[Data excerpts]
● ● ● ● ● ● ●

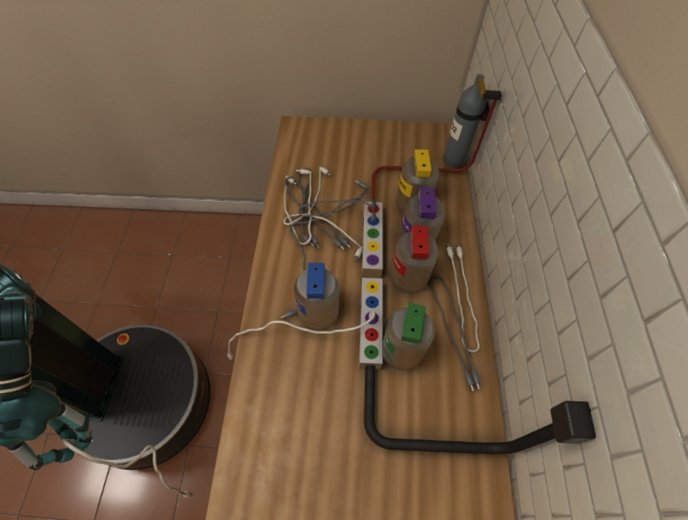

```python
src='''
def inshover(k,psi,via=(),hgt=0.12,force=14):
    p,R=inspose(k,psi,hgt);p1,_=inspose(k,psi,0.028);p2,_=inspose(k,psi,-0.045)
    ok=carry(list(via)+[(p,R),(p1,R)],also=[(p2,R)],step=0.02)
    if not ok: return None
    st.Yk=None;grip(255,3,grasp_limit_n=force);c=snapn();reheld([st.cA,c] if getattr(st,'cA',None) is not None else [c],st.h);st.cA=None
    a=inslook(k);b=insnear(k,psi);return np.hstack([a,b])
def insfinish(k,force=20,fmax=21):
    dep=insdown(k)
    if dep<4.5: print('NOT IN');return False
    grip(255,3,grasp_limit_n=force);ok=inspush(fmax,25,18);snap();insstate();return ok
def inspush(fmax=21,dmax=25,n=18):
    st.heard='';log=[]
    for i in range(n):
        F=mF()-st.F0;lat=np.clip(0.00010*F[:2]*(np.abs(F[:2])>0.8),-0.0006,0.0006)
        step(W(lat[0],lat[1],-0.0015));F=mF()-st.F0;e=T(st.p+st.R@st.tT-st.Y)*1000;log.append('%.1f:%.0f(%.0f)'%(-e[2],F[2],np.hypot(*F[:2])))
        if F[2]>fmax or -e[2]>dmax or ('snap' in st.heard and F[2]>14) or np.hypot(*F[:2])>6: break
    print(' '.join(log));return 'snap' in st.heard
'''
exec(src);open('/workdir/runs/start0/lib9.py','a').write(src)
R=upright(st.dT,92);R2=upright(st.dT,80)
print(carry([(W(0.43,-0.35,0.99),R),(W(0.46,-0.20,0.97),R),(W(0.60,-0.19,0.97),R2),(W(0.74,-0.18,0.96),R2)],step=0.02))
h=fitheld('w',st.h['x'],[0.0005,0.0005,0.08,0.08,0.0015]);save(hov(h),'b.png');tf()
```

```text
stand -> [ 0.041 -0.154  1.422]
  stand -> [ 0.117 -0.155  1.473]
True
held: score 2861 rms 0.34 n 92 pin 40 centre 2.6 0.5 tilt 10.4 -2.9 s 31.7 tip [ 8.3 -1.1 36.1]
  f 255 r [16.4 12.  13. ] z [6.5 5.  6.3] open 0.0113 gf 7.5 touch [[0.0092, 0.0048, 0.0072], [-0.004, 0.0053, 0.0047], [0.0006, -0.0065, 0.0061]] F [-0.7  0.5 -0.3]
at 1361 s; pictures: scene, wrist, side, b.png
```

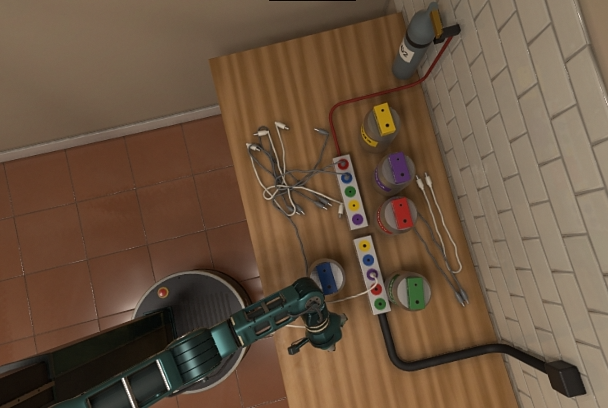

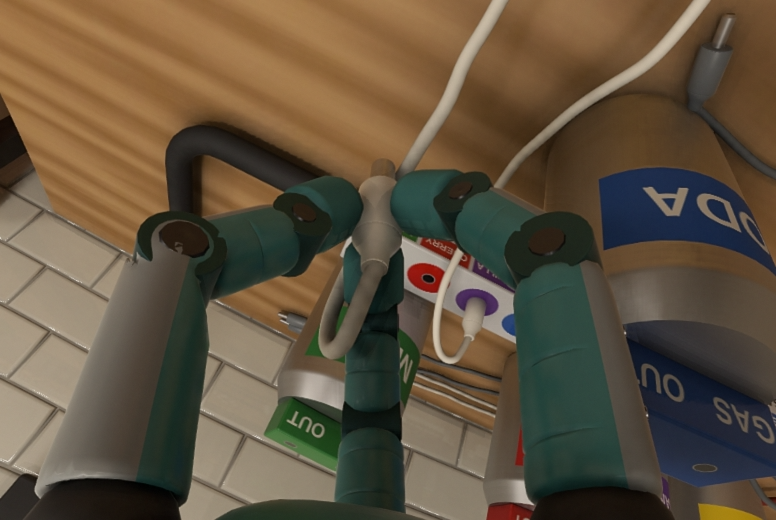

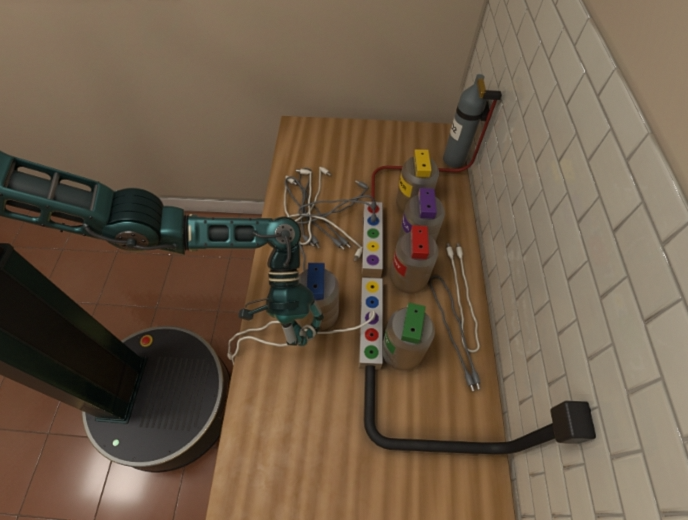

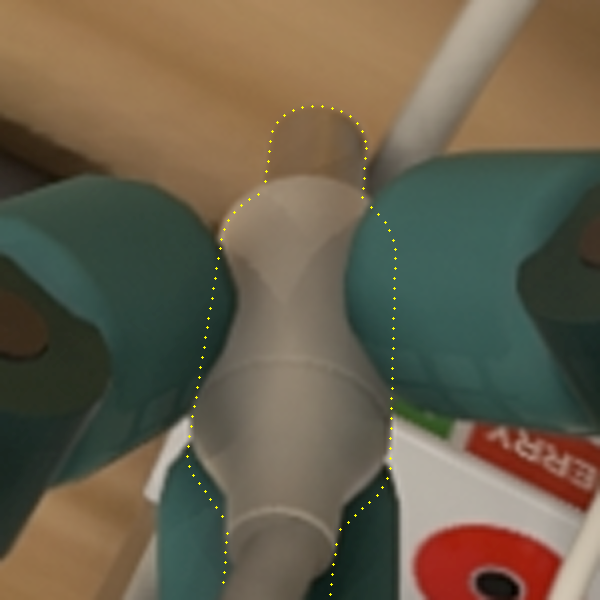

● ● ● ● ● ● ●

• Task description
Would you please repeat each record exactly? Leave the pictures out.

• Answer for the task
```python
src='''
def inshover(k,psi,via=(),hgt=0.12,force=14):
    p,R=inspose(k,psi,hgt);p1,_=inspose(k,psi,0.028);p2,_=inspose(k,psi,-0.045)
    ok=carry(list(via)+[(p,R),(p1,R)],also=[(p2,R)],step=0.02)
    if not ok: return None
    st.Yk=None;grip(255,3,grasp_limit_n=force);c=snapn();reheld([st.cA,c] if getattr(st,'cA',None) is not None else [c],st.h);st.cA=None
    a=inslook(k);b=insnear(k,psi);return np.hstack([a,b])
def insfinish(k,force=20,fmax=21):
    dep=insdown(k)
    if dep<4.5: print('NOT IN');return False
    grip(255,3,grasp_limit_n=force);ok=inspush(fmax,25,18);snap();insstate();return ok
def inspush(fmax=21,dmax=25,n=18):
    st.heard='';log=[]
    for i in range(n):
        F=mF()-st.F0;lat=np.clip(0.00010*F[:2]*(np.abs(F[:2])>0.8),-0.0006,0.0006)
        step(W(lat[0],lat[1],-0.0015));F=mF()-st.F0;e=T(st.p+st.R@st.tT-st.Y)*1000;log.append('%.1f:%.0f(%.0f)'%(-e[2],F[2],np.hypot(*F[:2])))
        if F[2]>fmax or -e[2]>dmax or ('snap' in st.heard and F[2]>14) or np.hypot(*F[:2])>6: break
    print(' '.join(log));return 'snap' in st.heard
'''
exec(src);open('/workdir/runs/start0/lib9.py','a').write(src)
R=upright(st.dT,92);R2=upright(st.dT,80)
print(carry([(W(0.43,-0.35,0.99),R),(W(0.46,-0.20,0.97),R),(W(0.60,-0.19,0.97),R2),(W(0.74,-0.18,0.96),R2)],step=0.02))
h=fitheld('w',st.h['x'],[0.0005,0.0005,0.08,0.08,0.0015]);save(hov(h),'b.png');tf()
```

```text
stand -> [ 0.041 -0.154  1.422]
  stand -> [ 0.117 -0.155  1.473]
True
held: score 2861 rms 0.34 n 92 pin 40 centre 2.6 0.5 tilt 10.4 -2.9 s 31.7 tip [ 8.3 -1.1 36.1]
  f 255 r [16.4 12.  13. ] z [6.5 5.  6.3] open 0.0113 gf 7.5 touch [[0.0092, 0.0048, 0.0072], [-0.004, 0.0053, 0.0047], [0.0006, -0.0065, 0.0061]] F [-0.7  0.5 -0.3]
at 1361 s; pictures: scene, wrist, side, b.png
```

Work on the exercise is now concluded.